Massacre reaquece debate sobre desproporção entre Palestina e Israel na mídia
Foto: Agência Brasil
Foto: Agência Brasil
O massacre e sequestro de civis que ocorreu no ataque promovido pela organização palestina Hamas que surpreendeu Israel e o mundo no último sábado, 7 de outubro, coloca novamente em discussão não só um conflito de décadas por territórios, mas conceitos como terrorismo, antissemitismo, sionismo e questões como a estigmatização de um povo e a parcialidade ou a falta de espaço nos noticiários para um dos lados.

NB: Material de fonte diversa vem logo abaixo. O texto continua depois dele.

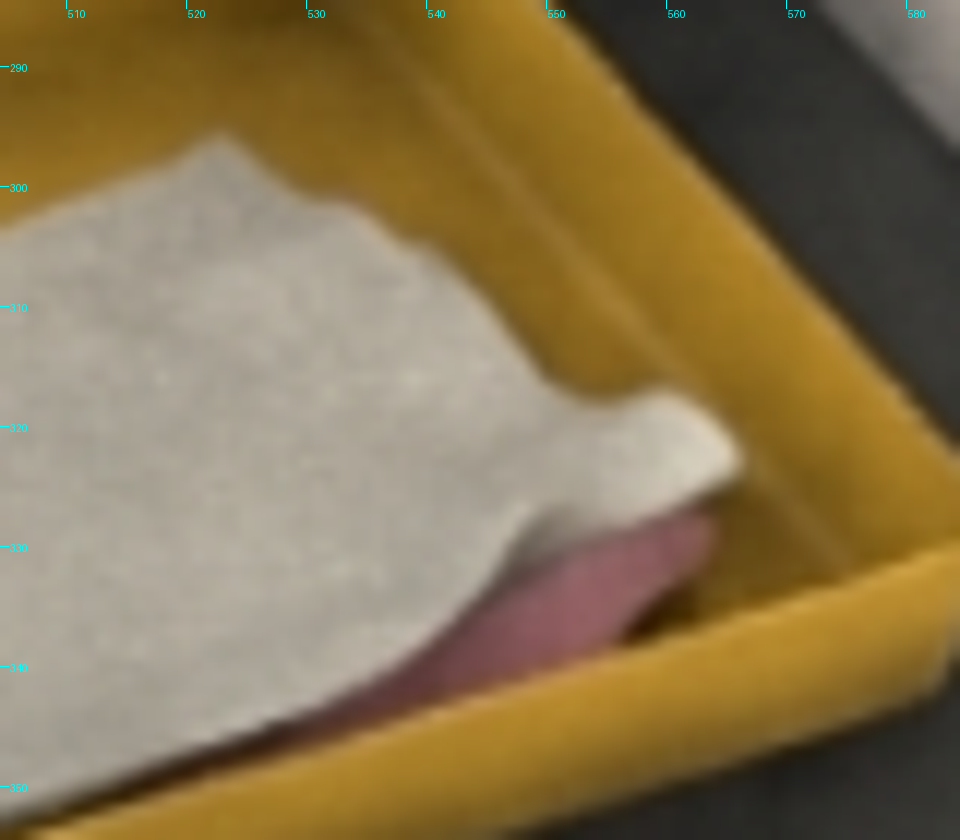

Desde o sábado, os dois lados da guerra contabilizaram 1.830 pessoas. Dois brasileiros estão entre as vítimas fatais e uma desaparecida. Israelenses alegam ter encontrado outros 1.500 corpos de integrantes do Hamas em território israelense. Nesta terça, 10, o Exército israelense mantém fortes bombardeios em Gaza, contabilizando centenas de mortos, casas e prédios destruídos.

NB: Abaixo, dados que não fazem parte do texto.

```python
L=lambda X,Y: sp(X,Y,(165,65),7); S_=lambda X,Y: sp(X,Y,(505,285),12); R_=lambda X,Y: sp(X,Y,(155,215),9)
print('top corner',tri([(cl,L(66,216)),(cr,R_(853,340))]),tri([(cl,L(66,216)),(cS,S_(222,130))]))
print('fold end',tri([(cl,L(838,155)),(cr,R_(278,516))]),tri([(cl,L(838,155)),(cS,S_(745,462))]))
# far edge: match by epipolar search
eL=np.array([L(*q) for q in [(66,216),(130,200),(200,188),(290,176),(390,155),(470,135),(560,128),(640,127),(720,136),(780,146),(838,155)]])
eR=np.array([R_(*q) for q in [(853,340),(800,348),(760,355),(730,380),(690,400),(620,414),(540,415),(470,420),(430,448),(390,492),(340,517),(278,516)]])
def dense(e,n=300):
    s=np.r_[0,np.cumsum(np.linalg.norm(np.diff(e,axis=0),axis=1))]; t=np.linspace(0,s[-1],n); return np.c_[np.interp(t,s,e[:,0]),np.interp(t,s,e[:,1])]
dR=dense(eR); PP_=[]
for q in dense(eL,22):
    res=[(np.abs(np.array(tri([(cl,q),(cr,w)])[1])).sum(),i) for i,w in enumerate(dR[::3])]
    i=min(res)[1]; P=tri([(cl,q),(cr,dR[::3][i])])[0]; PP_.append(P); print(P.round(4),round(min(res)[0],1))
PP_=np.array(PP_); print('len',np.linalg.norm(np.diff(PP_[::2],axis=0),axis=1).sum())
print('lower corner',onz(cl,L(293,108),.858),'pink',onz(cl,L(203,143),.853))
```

“O que a gente vê na mídia é que a vida israelense, a vida judia, tem mais valor que a vida palestina. Ela tem direito a ser velada; a gente sabe o nome dos judeus que foram mortos, a gente sabe as suas histórias, a gente sabe de onde eles vêm. Enquanto os palestinos, a gente não sabe absolutamente nada. Eles não têm rosto, não têm nome, não têm história”, afirma Bruno Huberman, professor de Relações Internacionais da Pontifícia Universidade Católica de São Paulo (PUCSP) e vice-líder do Grupo de Estudos sobre Conflitos Internacionais (Geci). A ênfase de seus trabalhos passam justamente por Palestina/Israel, Neoliberalismo, Espaços Urbanos, Geopolítica do Oriente Médio e Política Externa dos EUA e do Brasil para o Oriente Médio.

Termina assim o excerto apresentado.